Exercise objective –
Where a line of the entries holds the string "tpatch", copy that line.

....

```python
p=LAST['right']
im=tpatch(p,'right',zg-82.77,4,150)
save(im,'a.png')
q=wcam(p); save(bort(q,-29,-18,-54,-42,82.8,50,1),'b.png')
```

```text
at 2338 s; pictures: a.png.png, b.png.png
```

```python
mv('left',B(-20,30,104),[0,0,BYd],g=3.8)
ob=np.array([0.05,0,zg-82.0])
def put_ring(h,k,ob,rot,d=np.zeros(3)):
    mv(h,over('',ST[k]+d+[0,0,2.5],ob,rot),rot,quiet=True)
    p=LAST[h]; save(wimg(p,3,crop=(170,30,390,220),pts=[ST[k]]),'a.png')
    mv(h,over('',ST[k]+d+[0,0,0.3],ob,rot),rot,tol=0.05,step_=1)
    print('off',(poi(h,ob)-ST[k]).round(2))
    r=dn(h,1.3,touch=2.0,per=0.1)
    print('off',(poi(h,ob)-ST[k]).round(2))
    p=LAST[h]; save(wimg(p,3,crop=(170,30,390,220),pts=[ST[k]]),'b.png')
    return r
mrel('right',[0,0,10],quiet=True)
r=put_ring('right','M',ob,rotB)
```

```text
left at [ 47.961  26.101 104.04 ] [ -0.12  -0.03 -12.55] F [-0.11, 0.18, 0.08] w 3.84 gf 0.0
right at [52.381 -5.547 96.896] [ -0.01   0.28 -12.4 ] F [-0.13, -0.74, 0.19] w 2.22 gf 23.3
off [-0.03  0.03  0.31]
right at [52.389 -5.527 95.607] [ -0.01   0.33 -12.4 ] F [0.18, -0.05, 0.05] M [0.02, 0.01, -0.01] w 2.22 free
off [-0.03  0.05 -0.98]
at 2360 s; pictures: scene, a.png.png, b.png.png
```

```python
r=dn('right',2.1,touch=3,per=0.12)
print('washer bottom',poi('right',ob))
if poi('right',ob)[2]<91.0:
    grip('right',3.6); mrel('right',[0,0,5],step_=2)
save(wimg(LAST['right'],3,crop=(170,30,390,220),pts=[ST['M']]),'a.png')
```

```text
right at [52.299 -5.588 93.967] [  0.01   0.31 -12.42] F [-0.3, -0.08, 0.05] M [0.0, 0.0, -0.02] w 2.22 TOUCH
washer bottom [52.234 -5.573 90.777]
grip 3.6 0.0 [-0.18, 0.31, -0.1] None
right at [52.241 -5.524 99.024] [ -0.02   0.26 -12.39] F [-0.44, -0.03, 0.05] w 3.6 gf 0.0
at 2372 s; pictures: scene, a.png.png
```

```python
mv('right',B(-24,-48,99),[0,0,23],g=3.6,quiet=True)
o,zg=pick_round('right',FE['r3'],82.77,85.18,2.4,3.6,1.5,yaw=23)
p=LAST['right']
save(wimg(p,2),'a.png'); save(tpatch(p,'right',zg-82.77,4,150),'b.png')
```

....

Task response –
im=tpatch(p,'right',zg-82.77,4,150)
save(wimg(p,2),'a.png'); save(tpatch(p,'right',zg-82.77,4,150),'b.png')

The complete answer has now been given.